After having engaged in the genius work, how would you say that you have changed as a leader?

It starts with listening. I’m generally trying to be more self-aware, to bring a more intentional listening for the kind of thinking in the organization, and listening to myself and to the thinking that I have in my head. And the thing that keeps resonating, and that I try to practice consistently, is how do I create a space to access my genius and the genius of others?

What are the challenges that you believe that you can now tackle and that you were not considering prior to engaging in the conference?

It’s not that there are new challenges. I think what it is for me is that I am able to look at the challenges through a different lens, which creates greater insight about potential solutions.

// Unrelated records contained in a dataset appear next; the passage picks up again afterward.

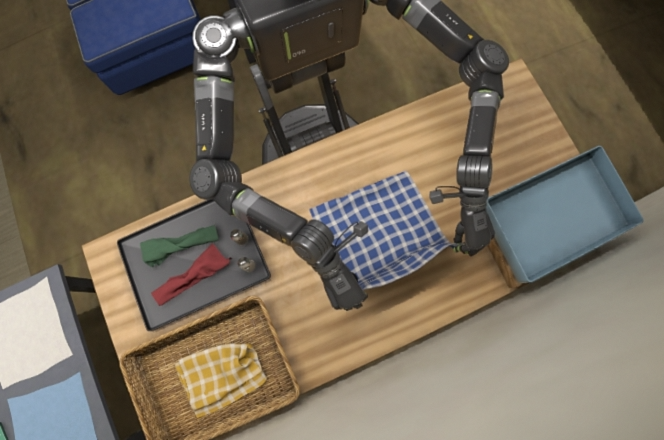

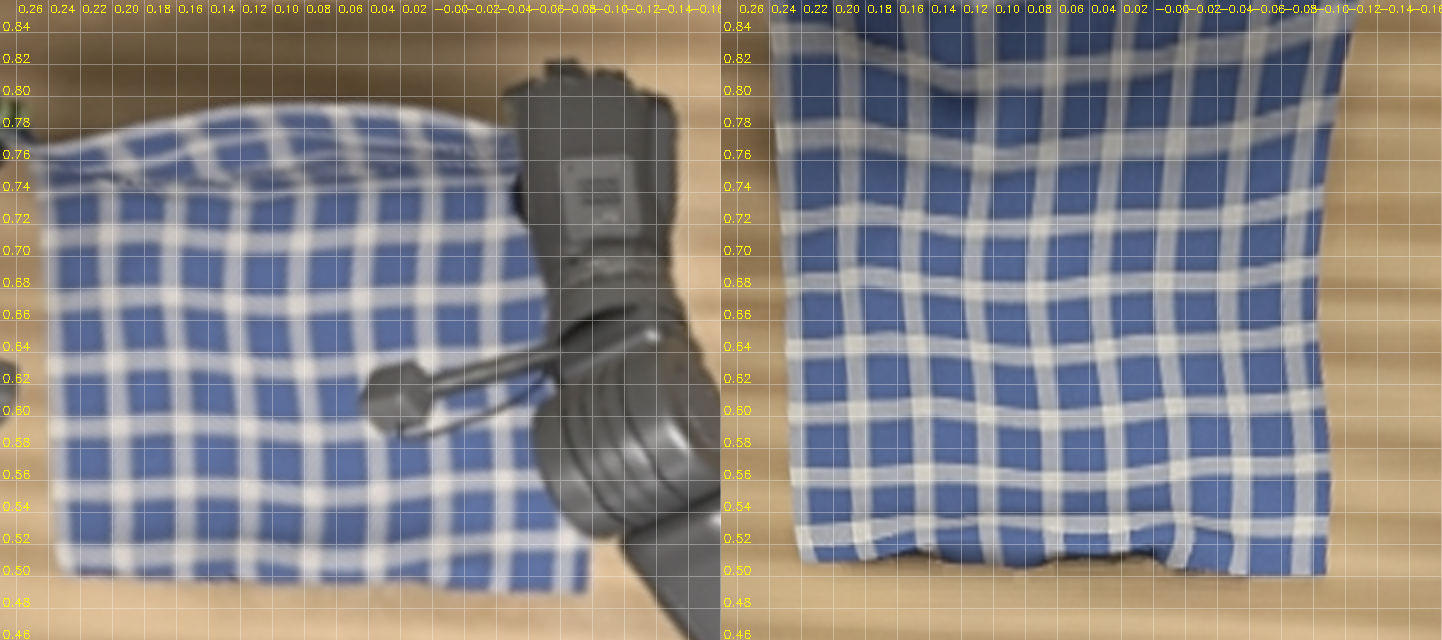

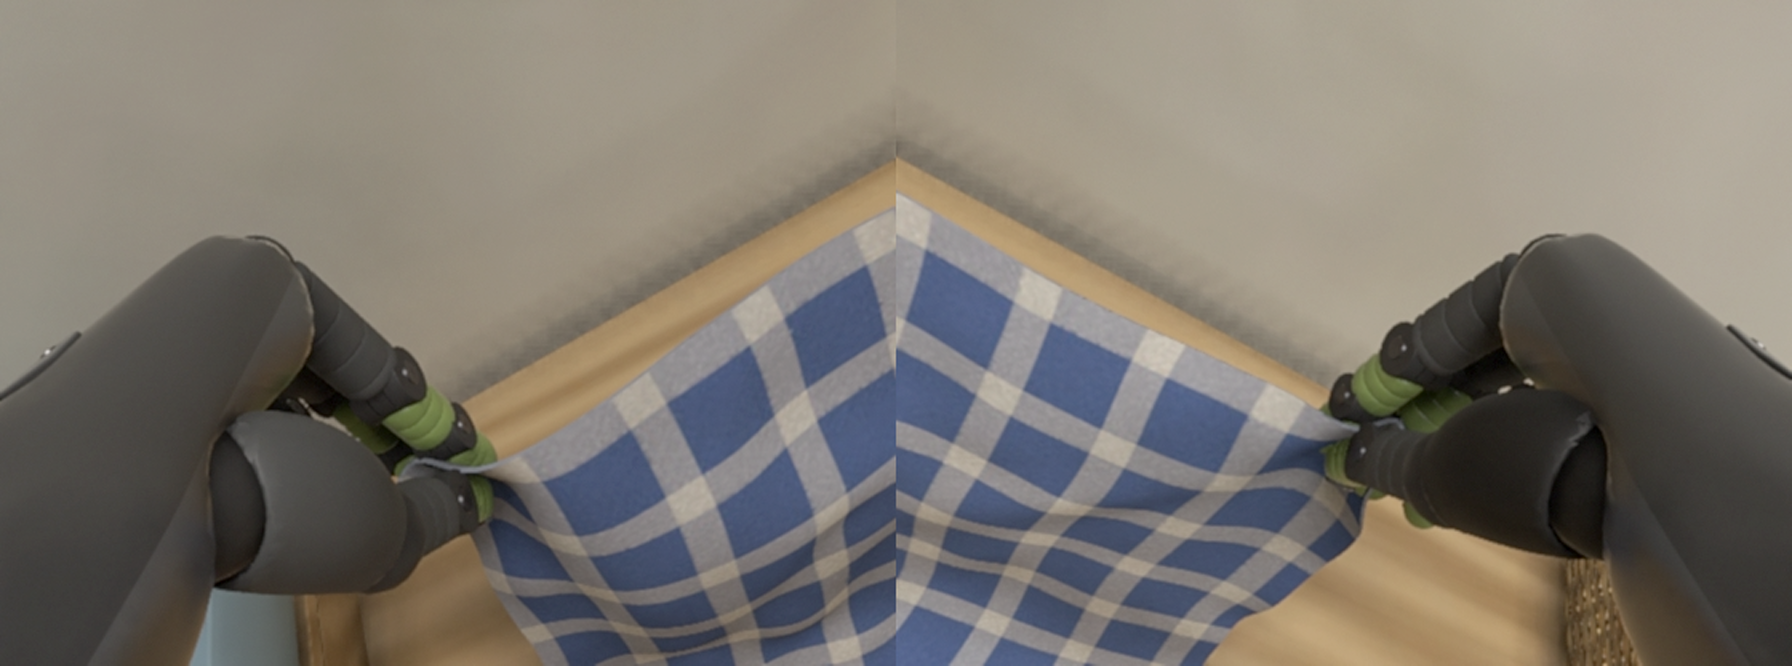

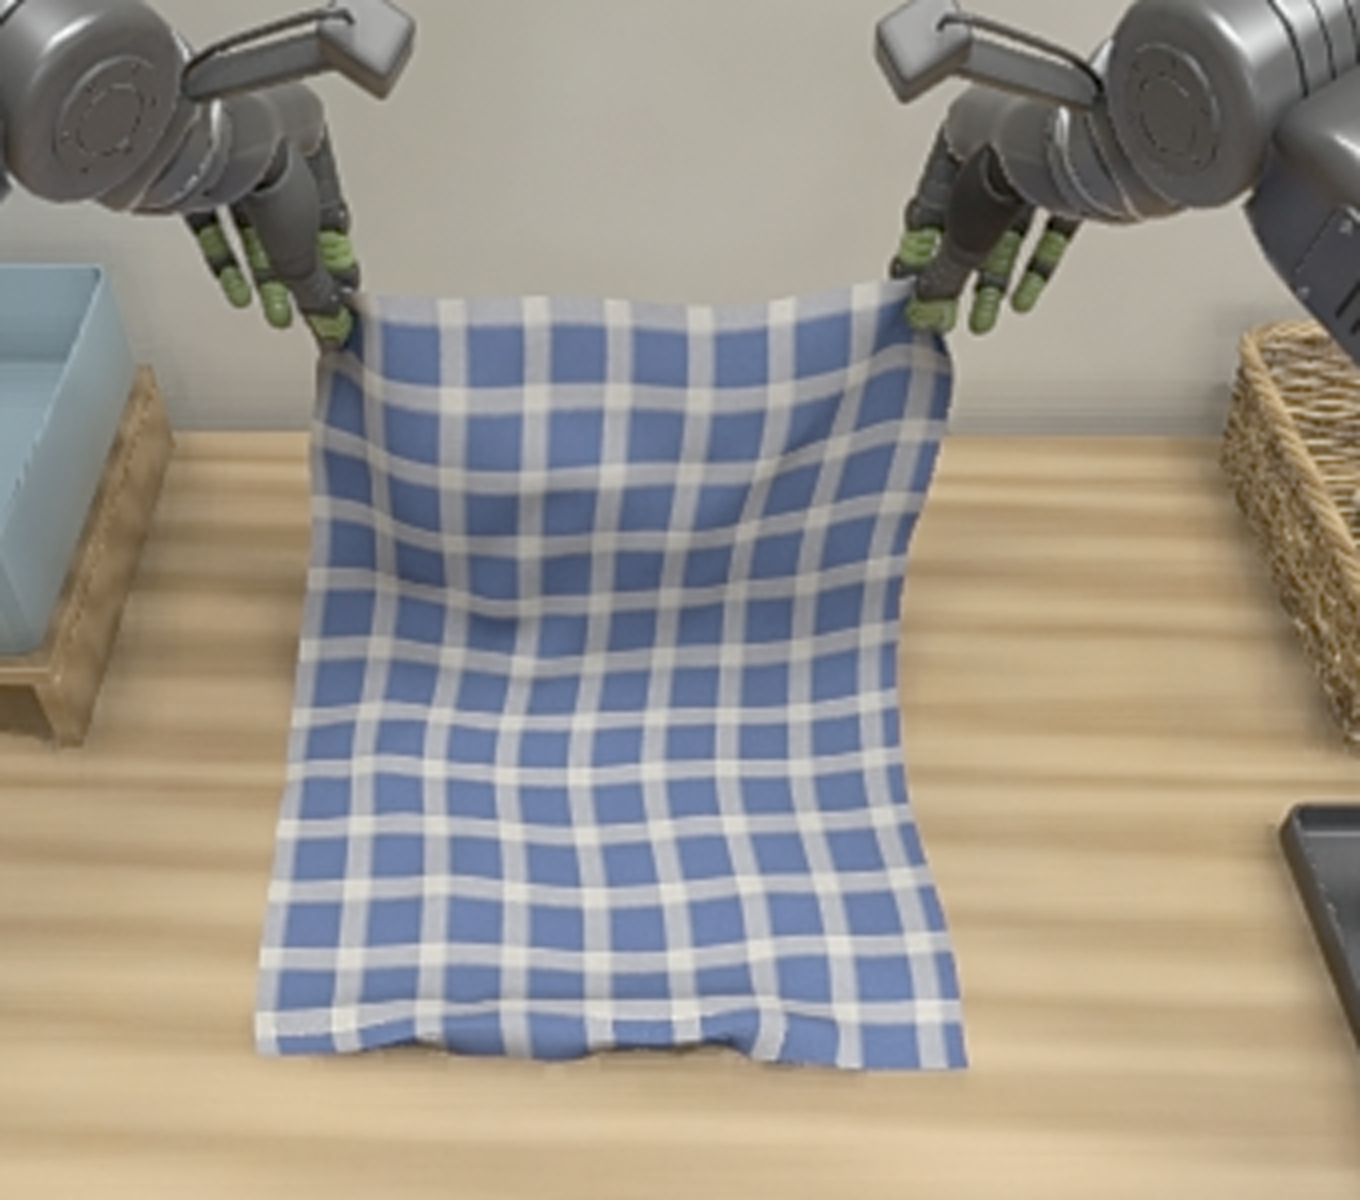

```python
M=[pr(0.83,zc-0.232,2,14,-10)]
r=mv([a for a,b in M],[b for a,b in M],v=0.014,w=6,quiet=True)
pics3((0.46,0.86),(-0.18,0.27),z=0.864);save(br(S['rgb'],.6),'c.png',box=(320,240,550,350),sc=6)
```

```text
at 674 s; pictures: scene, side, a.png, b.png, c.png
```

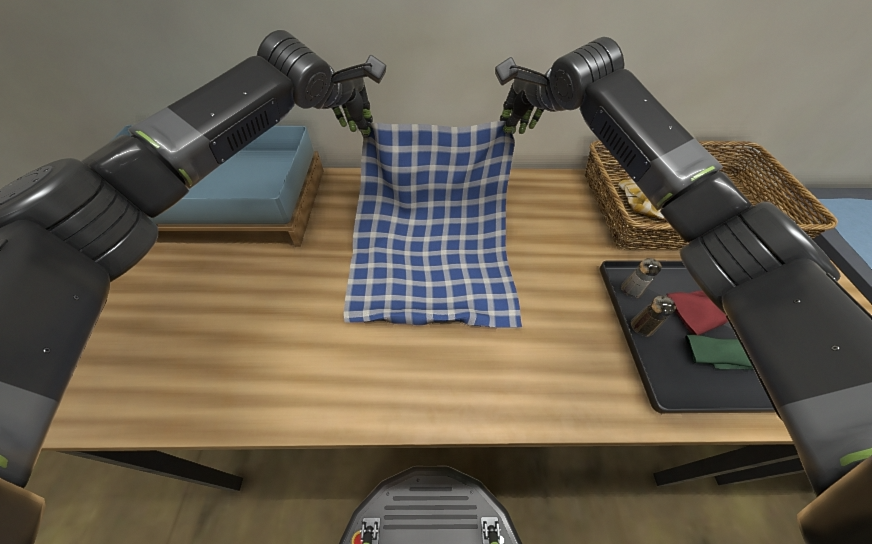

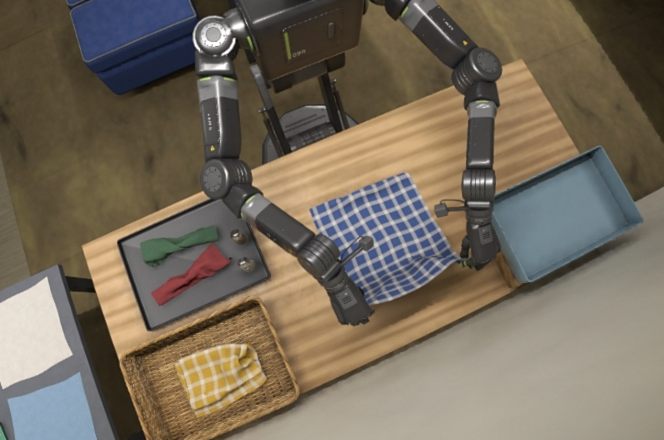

And will that “different lens” allow you to make a greater impact in the marketplace, when you play it all the way out?

I think absolutely. That’s why I think that the idea of the critical mass is so important, because, I can absolutely as one person, lean forward or lean in and make a difference and cause the organization to be different, and therefore the impact to be different. But I just think about the power of an increased capacity of the entire organization or system that is aligned in working in that way.